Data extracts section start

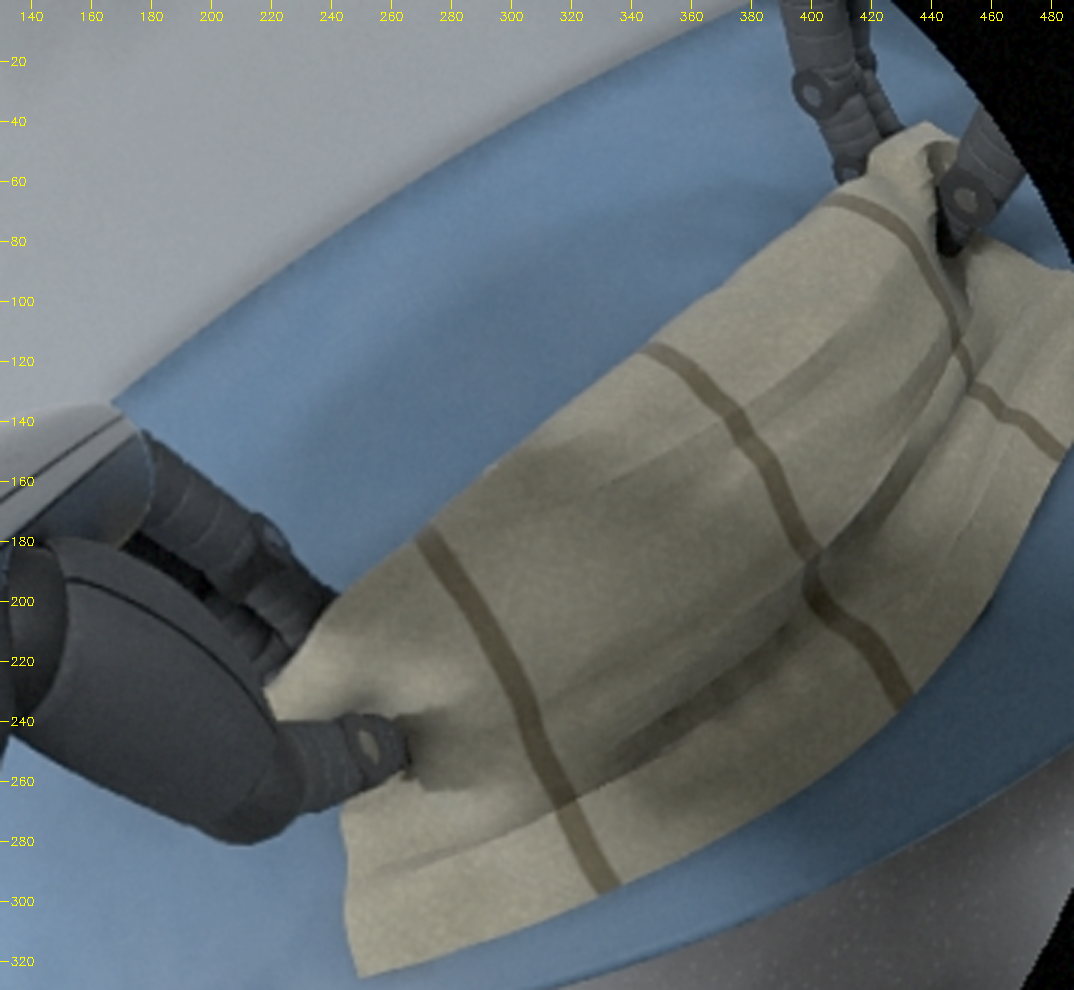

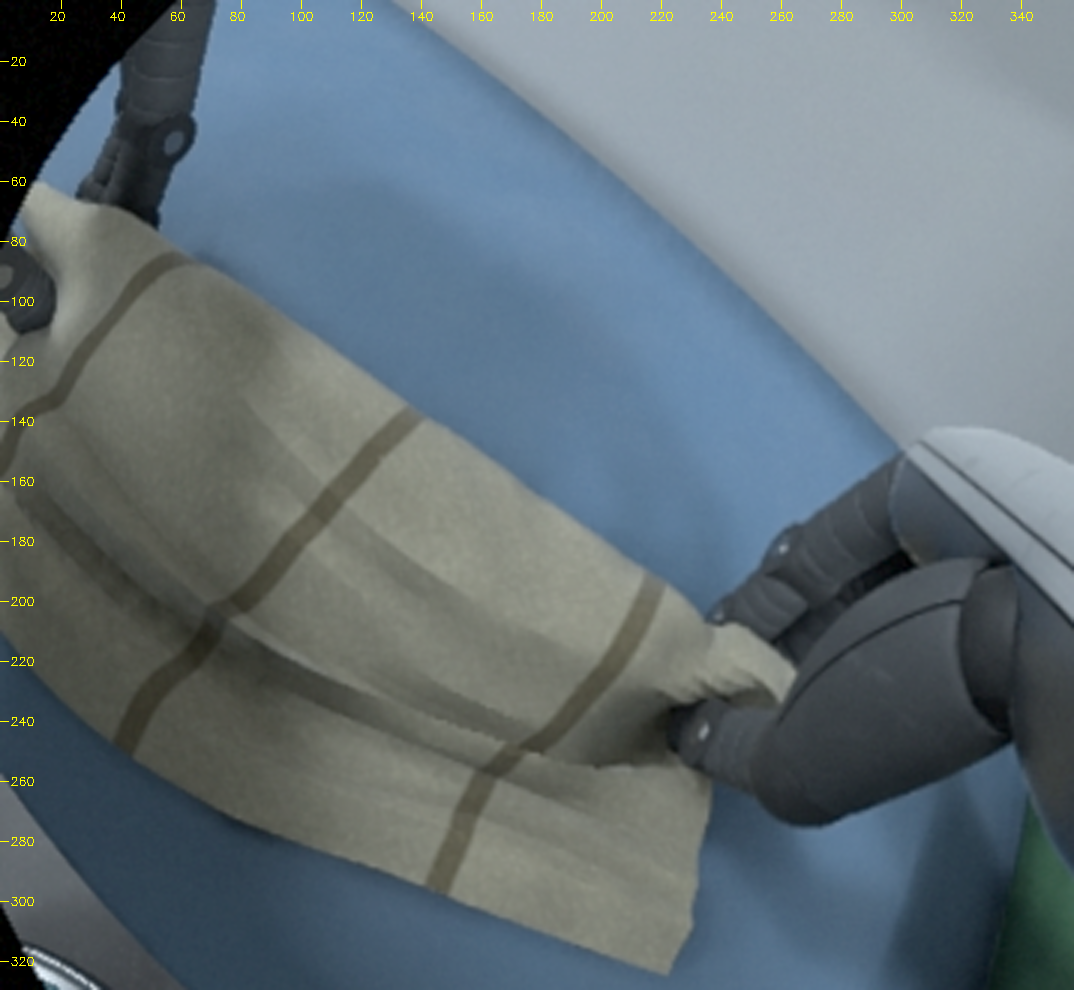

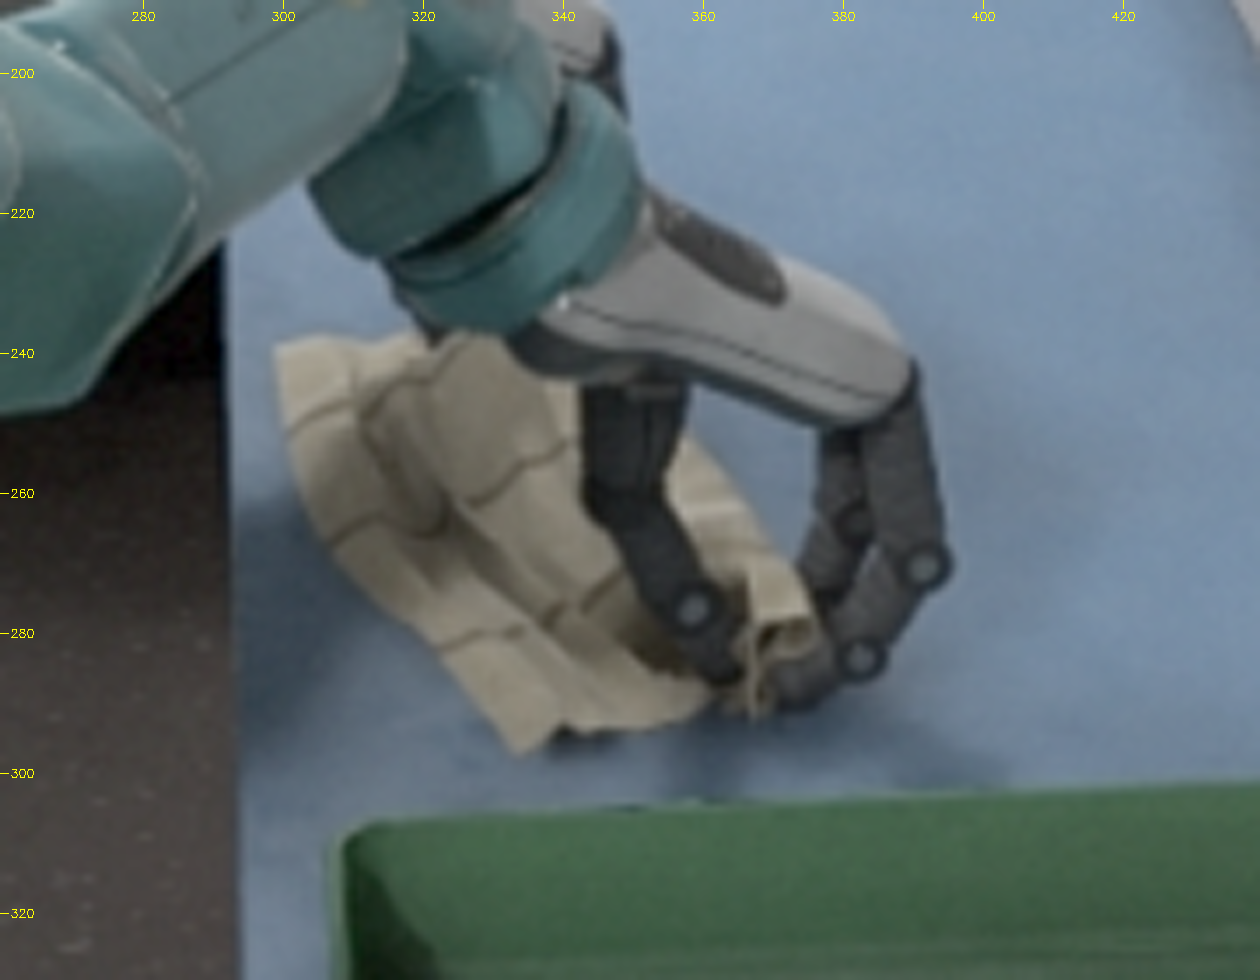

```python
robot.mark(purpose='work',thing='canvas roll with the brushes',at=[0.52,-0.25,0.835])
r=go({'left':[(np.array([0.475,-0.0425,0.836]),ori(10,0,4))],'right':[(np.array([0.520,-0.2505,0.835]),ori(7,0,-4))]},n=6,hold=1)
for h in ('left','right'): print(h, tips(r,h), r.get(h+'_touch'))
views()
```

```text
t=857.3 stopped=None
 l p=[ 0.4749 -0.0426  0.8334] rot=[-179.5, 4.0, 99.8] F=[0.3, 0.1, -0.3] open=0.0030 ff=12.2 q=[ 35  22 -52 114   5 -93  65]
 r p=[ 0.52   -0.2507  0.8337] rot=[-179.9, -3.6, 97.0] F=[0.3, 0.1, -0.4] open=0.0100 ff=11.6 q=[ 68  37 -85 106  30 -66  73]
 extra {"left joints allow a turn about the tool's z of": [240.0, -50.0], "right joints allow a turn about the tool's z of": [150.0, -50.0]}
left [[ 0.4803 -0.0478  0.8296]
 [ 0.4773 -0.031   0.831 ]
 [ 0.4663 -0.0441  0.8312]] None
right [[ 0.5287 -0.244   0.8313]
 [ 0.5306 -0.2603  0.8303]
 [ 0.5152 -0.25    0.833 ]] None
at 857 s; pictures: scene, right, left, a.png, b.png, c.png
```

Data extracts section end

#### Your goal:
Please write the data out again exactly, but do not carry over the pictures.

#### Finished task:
```python
robot.mark(purpose='work',thing='canvas roll with the brushes',at=[0.52,-0.25,0.835])
r=go({'left':[(np.array([0.475,-0.0425,0.836]),ori(10,0,4))],'right':[(np.array([0.520,-0.2505,0.835]),ori(7,0,-4))]},n=6,hold=1)
for h in ('left','right'): print(h, tips(r,h), r.get(h+'_touch'))
views()
```

```text
t=857.3 stopped=None
 l p=[ 0.4749 -0.0426  0.8334] rot=[-179.5, 4.0, 99.8] F=[0.3, 0.1, -0.3] open=0.0030 ff=12.2 q=[ 35  22 -52 114   5 -93  65]
 r p=[ 0.52   -0.2507  0.8337] rot=[-179.9, -3.6, 97.0] F=[0.3, 0.1, -0.4] open=0.0100 ff=11.6 q=[ 68  37 -85 106  30 -66  73]
 extra {"left joints allow a turn about the tool's z of": [240.0, -50.0], "right joints allow a turn about the tool's z of": [150.0, -50.0]}
left [[ 0.4803 -0.0478  0.8296]
 [ 0.4773 -0.031   0.831 ]
 [ 0.4663 -0.0441  0.8312]] None
right [[ 0.5287 -0.244   0.8313]
 [ 0.5306 -0.2603  0.8303]
 [ 0.5152 -0.25    0.833 ]] None
at 857 s; pictures: scene, right, left, a.png, b.png, c.png
```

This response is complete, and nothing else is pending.